Dear Editor,
The incidence of primary cutaneous B-cell lymphomas (CBCL) is about 3 new cases per year per million (1). As a result, we would consider it as rare skin cancer that we should contemplate in any skin lesions that are not responding to primary therapies. We discuss a case of primary cutaneous B-cell lymphoma with a negative primary pathology report and two recurrences following a diagnosis and primary treatment.
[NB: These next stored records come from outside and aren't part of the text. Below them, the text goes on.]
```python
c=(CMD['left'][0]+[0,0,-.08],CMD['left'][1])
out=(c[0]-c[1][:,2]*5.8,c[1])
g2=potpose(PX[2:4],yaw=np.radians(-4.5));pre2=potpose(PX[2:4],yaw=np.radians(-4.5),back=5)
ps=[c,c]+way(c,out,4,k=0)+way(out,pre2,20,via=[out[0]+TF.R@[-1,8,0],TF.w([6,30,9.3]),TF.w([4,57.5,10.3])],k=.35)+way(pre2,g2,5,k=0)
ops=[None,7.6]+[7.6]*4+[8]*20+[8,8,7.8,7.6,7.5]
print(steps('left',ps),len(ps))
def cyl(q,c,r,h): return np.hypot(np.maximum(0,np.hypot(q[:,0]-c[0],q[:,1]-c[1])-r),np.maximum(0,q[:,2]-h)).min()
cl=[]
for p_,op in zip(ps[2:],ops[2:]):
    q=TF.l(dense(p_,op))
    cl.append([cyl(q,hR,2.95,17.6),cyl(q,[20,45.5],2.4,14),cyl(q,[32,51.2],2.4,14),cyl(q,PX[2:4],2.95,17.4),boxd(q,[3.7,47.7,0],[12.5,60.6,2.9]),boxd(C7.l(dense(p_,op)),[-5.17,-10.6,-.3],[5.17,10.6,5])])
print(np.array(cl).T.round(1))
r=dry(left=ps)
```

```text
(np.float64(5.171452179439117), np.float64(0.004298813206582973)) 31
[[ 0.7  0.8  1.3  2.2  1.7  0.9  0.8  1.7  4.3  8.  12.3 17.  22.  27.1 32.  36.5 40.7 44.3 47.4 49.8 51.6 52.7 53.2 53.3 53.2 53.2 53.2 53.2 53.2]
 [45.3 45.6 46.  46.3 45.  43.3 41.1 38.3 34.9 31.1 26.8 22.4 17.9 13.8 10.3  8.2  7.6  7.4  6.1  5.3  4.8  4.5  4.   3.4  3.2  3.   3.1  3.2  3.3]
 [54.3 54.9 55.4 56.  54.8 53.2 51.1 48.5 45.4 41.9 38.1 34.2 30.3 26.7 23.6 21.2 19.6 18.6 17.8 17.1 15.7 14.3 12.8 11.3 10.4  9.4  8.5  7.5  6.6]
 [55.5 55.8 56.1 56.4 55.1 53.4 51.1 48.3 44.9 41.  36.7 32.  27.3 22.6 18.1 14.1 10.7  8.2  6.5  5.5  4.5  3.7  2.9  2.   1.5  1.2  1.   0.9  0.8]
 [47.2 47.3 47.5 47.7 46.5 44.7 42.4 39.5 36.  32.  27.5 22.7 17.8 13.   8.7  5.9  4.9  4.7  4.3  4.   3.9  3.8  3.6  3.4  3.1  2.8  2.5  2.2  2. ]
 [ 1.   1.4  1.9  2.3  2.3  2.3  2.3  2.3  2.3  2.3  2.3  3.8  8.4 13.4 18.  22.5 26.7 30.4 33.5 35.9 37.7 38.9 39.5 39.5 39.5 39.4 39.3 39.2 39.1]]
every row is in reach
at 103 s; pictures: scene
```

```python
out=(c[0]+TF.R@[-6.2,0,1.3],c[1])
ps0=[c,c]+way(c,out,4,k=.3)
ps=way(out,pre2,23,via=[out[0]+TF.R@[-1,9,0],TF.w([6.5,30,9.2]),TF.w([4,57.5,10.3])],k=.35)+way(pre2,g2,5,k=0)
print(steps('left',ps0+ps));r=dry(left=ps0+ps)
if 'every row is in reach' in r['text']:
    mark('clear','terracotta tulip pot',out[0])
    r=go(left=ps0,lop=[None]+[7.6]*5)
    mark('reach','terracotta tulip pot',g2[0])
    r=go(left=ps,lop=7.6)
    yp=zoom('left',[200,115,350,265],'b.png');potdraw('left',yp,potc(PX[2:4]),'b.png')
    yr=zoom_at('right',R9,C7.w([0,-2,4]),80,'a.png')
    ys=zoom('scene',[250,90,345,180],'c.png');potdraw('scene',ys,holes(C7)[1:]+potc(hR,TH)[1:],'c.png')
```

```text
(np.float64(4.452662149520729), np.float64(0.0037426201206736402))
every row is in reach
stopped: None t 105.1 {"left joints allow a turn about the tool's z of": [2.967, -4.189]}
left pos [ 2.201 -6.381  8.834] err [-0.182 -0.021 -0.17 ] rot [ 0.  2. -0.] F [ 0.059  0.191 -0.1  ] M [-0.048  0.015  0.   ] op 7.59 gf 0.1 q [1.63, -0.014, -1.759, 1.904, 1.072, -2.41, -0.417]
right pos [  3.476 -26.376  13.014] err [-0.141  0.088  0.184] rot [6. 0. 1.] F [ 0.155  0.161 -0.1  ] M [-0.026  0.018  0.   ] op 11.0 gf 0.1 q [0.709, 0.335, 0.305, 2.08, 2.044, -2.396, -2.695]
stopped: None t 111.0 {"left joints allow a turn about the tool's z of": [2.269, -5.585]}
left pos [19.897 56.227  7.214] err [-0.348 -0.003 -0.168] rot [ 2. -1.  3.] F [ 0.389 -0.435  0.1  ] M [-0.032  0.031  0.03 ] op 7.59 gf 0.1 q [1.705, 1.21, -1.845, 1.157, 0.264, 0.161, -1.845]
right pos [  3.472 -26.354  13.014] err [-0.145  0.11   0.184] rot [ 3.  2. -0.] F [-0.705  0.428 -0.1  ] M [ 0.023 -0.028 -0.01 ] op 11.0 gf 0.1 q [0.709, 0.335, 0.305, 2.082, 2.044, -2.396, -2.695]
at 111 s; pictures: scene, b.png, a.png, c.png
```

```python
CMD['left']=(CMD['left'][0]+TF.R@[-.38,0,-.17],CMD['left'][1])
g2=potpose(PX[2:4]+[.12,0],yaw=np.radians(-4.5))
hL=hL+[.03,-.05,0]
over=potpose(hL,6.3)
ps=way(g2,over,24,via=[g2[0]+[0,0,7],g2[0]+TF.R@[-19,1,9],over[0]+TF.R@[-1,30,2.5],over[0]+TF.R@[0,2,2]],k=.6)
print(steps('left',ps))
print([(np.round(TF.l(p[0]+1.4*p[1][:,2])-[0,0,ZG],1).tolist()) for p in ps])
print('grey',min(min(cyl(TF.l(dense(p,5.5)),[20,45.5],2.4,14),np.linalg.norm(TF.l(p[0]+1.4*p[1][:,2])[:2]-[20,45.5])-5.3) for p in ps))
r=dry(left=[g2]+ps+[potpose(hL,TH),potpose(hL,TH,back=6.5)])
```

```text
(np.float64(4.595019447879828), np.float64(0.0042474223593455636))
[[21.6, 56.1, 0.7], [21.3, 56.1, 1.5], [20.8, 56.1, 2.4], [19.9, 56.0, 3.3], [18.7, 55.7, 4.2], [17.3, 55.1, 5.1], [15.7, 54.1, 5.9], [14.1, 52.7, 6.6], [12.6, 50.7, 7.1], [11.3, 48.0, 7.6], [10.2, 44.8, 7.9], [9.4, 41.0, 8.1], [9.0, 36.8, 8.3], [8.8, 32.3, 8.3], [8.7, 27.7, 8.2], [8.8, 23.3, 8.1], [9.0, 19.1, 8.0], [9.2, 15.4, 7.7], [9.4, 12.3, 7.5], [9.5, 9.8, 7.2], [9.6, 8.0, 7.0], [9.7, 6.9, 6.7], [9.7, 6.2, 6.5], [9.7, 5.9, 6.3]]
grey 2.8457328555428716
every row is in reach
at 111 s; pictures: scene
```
A 71-year-old gentleman with a history of melanoma presented with nodular lesions on his scalp. The nodules were biopsied, and pathology demonstrated an atypical lymphoid infiltrate. Initially, the lesions resolved with no therapy. However, they progressed 11 months later. Lesions were pruritic but itchiness improved after two weeks of topical hydrocortisone treatment. He denied fever, anorexia, weight loss, or night sweats. On examination, 3 bigger nodular lesions were measuring 1 cm and 4 smaller lesions on the forehead (Figure 1). The lesions were hard in texture on an erythematous base, with no tenderness. There was no hepatosplenomegaly or lymphadenopathy. Two punch biopsies were taken. Both samples had similar histologic features. There was a dense dermal inflammatory infiltrate, which was compromised of a mixture of small mature-appearing lymphocytes, larger transformed appearing lymphocytes, and histiocytes. They were arranged in a vaguely nodular pattern. No involvement of the epidermis was seen (Figure 1). Numerous immunohistochemical stains are prepared, along with appropriately reactive control tissues. There was a notable population of B cells, as highlighted with CD20, arranged into small aggregates. The cells also coexpressed CD10, BCL-6, LMO2, HGAL, and CD23. By in situ hybridization stains, there was a predominance of kappa light chains over lambda, with a monoclonal immunoglobulin heavy chain, consistent with primary cutaneous follicular center lymphoma. The histologic and immunohistochemical results support the diagnosis of CBCL. Considering all information, a primary cutaneous disease was favored over a systemic disease with secondary skin involvement. A complete workup did not detect any systemic involvement. He obtained electron beam radiation treatment with satisfactory results.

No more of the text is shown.